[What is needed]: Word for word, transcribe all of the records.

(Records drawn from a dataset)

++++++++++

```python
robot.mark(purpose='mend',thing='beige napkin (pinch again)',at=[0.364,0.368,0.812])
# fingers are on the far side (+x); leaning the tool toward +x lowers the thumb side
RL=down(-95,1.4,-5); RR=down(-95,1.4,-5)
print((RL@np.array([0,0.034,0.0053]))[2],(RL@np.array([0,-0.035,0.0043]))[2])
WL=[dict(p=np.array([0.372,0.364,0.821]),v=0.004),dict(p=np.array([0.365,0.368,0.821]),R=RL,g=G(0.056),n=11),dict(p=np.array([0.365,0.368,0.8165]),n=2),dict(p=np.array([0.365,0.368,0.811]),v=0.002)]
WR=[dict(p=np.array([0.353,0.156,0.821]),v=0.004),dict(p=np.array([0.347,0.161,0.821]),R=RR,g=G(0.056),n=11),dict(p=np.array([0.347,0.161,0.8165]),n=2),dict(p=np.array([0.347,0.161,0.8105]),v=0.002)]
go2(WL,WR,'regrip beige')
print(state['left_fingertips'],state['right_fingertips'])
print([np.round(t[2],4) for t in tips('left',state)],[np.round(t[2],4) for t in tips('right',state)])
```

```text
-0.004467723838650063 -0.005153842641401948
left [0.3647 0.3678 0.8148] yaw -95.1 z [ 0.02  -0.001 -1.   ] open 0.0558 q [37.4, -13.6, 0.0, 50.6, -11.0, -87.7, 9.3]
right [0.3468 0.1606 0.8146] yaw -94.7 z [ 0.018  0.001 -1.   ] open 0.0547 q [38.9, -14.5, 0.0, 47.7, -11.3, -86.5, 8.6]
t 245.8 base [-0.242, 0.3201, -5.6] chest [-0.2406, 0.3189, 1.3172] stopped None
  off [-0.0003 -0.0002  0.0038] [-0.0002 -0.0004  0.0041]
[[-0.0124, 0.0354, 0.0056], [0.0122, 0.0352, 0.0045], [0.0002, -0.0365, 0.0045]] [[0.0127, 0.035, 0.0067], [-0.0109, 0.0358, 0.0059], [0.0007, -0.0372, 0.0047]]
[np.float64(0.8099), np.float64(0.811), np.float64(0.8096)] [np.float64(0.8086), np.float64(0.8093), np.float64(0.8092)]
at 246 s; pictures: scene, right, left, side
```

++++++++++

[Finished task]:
```python
robot.mark(purpose='mend',thing='beige napkin (pinch again)',at=[0.364,0.368,0.812])
# fingers are on the far side (+x); leaning the tool toward +x lowers the thumb side
RL=down(-95,1.4,-5); RR=down(-95,1.4,-5)
print((RL@np.array([0,0.034,0.0053]))[2],(RL@np.array([0,-0.035,0.0043]))[2])
WL=[dict(p=np.array([0.372,0.364,0.821]),v=0.004),dict(p=np.array([0.365,0.368,0.821]),R=RL,g=G(0.056),n=11),dict(p=np.array([0.365,0.368,0.8165]),n=2),dict(p=np.array([0.365,0.368,0.811]),v=0.002)]
WR=[dict(p=np.array([0.353,0.156,0.821]),v=0.004),dict(p=np.array([0.347,0.161,0.821]),R=RR,g=G(0.056),n=11),dict(p=np.array([0.347,0.161,0.8165]),n=2),dict(p=np.array([0.347,0.161,0.8105]),v=0.002)]
go2(WL,WR,'regrip beige')
print(state['left_fingertips'],state['right_fingertips'])
print([np.round(t[2],4) for t in tips('left',state)],[np.round(t[2],4) for t in tips('right',state)])
```

```text
-0.004467723838650063 -0.005153842641401948
left [0.3647 0.3678 0.8148] yaw -95.1 z [ 0.02  -0.001 -1.   ] open 0.0558 q [37.4, -13.6, 0.0, 50.6, -11.0, -87.7, 9.3]
right [0.3468 0.1606 0.8146] yaw -94.7 z [ 0.018  0.001 -1.   ] open 0.0547 q [38.9, -14.5, 0.0, 47.7, -11.3, -86.5, 8.6]
t 245.8 base [-0.242, 0.3201, -5.6] chest [-0.2406, 0.3189, 1.3172] stopped None
  off [-0.0003 -0.0002  0.0038] [-0.0002 -0.0004  0.0041]
[[-0.0124, 0.0354, 0.0056], [0.0122, 0.0352, 0.0045], [0.0002, -0.0365, 0.0045]] [[0.0127, 0.035, 0.0067], [-0.0109, 0.0358, 0.0059], [0.0007, -0.0372, 0.0047]]
[np.float64(0.8099), np.float64(0.811), np.float64(0.8096)] [np.float64(0.8086), np.float64(0.8093), np.float64(0.8092)]
at 246 s; pictures: scene, right, left, side
```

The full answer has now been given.